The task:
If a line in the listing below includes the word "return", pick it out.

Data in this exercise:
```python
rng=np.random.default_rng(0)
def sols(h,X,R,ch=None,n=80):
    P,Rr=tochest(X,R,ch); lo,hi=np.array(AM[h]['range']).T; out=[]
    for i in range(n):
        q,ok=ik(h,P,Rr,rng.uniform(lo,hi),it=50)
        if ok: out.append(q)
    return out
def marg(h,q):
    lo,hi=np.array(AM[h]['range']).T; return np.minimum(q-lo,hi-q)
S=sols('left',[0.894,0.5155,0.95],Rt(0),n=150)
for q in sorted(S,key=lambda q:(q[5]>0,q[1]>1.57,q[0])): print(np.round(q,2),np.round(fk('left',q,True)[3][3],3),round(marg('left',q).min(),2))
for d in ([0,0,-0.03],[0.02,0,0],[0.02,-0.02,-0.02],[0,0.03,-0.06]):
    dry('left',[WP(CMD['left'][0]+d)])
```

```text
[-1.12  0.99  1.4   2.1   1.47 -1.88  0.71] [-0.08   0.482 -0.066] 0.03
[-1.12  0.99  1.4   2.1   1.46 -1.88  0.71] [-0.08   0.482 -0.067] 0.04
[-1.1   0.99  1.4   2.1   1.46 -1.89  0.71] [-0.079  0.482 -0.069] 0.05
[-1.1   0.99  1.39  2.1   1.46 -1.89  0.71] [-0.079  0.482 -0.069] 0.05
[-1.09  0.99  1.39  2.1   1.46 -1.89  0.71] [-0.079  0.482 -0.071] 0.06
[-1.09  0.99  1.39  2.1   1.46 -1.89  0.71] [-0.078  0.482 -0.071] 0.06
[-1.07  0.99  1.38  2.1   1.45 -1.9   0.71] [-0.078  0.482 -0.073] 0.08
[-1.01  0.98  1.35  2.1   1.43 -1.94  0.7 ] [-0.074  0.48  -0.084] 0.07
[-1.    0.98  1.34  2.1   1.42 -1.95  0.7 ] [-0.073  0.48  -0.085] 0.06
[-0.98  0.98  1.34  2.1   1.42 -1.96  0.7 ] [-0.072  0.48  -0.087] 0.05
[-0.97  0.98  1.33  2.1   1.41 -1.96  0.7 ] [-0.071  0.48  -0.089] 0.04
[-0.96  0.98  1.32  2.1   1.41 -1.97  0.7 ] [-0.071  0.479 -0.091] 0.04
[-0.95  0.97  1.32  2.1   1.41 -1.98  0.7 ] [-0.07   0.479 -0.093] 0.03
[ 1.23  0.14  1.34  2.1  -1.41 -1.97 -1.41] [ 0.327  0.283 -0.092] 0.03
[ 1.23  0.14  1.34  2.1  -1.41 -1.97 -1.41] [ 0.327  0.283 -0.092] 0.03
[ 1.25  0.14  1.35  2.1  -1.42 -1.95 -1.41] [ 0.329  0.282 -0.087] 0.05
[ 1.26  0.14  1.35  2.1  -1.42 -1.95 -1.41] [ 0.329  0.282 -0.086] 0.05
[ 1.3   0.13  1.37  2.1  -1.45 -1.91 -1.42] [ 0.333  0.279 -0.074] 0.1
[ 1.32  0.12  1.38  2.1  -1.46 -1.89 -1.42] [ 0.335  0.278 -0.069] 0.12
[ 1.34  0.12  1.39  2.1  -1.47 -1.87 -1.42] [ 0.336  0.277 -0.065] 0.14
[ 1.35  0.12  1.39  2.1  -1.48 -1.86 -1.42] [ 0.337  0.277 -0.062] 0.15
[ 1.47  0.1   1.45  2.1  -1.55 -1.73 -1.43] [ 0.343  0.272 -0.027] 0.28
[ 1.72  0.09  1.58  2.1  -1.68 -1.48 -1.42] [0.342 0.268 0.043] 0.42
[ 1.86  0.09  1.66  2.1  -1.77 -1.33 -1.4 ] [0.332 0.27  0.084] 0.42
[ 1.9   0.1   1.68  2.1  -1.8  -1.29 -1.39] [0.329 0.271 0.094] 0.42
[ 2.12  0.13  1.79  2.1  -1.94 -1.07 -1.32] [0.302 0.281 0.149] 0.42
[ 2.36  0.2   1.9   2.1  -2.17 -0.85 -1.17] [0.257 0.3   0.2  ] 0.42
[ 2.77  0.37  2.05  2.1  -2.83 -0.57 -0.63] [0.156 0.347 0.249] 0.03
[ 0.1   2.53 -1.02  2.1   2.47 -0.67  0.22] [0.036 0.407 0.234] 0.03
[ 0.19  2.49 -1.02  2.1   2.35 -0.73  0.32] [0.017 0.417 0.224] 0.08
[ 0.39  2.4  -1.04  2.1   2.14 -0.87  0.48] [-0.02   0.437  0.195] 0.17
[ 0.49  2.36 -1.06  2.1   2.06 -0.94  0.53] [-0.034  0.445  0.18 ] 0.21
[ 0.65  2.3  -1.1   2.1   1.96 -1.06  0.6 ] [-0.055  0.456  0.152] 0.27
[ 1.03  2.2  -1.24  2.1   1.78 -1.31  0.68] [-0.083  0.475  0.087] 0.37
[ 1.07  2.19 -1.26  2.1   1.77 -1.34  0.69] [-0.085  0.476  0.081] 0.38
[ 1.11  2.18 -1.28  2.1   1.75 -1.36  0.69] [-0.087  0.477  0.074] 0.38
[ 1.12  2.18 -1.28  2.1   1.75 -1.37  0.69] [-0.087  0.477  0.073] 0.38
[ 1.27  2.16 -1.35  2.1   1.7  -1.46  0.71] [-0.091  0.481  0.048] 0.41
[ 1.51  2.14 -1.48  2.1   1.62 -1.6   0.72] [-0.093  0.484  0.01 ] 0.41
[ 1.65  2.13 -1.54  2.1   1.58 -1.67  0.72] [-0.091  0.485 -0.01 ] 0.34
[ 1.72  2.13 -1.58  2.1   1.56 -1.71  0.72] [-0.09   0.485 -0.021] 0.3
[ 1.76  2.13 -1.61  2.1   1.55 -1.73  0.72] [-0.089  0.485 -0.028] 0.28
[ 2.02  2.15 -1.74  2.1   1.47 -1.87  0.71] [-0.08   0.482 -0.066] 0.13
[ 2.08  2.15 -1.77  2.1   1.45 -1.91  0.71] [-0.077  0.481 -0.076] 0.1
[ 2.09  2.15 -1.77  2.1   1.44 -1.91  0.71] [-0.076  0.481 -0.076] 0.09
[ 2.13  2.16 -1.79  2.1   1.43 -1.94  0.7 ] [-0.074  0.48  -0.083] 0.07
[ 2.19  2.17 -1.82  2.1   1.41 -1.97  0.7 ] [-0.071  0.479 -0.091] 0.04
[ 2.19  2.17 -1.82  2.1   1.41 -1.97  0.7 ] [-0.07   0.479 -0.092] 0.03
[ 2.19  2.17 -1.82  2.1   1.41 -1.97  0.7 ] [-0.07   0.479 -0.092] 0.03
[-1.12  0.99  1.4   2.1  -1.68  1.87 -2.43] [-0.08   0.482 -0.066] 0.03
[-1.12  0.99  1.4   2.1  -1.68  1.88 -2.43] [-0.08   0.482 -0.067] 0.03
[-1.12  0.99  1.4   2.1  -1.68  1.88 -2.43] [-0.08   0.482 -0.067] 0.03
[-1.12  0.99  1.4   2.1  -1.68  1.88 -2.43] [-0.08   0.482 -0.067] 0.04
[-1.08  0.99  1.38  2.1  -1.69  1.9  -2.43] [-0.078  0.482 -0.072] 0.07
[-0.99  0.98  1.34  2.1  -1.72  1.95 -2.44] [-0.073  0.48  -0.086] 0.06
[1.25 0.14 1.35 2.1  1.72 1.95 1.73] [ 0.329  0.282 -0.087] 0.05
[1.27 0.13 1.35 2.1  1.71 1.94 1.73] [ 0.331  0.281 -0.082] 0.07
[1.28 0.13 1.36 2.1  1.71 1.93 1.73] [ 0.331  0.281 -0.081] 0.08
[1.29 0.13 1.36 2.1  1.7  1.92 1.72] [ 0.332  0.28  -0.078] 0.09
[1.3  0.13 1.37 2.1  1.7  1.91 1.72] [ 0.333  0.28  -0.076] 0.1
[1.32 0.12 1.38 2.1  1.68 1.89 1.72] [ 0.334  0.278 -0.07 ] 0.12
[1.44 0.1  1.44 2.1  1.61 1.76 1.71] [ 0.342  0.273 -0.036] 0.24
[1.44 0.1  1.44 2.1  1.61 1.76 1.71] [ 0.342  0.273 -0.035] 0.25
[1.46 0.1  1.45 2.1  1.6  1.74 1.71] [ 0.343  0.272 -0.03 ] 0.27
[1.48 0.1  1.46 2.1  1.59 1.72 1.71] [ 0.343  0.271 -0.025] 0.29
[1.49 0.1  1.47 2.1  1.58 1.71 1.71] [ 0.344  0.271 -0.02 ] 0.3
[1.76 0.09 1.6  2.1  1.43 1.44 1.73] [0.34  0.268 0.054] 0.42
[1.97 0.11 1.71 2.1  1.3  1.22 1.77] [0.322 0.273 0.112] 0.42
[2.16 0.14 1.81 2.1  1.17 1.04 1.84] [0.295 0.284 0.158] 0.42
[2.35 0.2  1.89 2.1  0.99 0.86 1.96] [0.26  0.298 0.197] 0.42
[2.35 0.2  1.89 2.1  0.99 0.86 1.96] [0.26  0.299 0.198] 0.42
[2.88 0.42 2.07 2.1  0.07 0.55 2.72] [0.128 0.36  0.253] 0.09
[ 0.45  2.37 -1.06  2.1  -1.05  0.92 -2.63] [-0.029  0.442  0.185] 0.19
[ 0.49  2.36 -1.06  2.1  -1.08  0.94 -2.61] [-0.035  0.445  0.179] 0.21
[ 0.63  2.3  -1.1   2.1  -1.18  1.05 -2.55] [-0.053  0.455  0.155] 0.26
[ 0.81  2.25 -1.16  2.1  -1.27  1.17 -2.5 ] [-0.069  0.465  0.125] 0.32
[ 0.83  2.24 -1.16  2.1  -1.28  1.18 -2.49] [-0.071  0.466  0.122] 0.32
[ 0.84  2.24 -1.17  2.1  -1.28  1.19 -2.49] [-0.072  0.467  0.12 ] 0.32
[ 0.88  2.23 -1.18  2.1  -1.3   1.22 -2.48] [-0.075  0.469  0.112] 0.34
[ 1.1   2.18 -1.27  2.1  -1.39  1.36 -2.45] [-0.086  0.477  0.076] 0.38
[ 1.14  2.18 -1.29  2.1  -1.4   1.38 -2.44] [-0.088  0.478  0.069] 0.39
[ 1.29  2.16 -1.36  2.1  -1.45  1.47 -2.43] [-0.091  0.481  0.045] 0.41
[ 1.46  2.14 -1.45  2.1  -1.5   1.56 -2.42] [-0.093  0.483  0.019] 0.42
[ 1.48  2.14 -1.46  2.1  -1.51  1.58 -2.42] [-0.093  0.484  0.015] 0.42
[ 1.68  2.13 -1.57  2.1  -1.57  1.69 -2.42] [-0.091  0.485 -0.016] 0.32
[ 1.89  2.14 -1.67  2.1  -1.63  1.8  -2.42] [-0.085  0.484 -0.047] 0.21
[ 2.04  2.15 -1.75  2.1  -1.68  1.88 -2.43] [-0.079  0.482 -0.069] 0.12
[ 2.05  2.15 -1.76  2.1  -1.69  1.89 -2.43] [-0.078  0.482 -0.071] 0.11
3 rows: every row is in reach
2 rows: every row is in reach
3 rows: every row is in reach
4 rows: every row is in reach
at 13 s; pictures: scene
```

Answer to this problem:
    return out
    lo,hi=np.array(AM[h]['range']).T; return np.minimum(q-lo,hi-q)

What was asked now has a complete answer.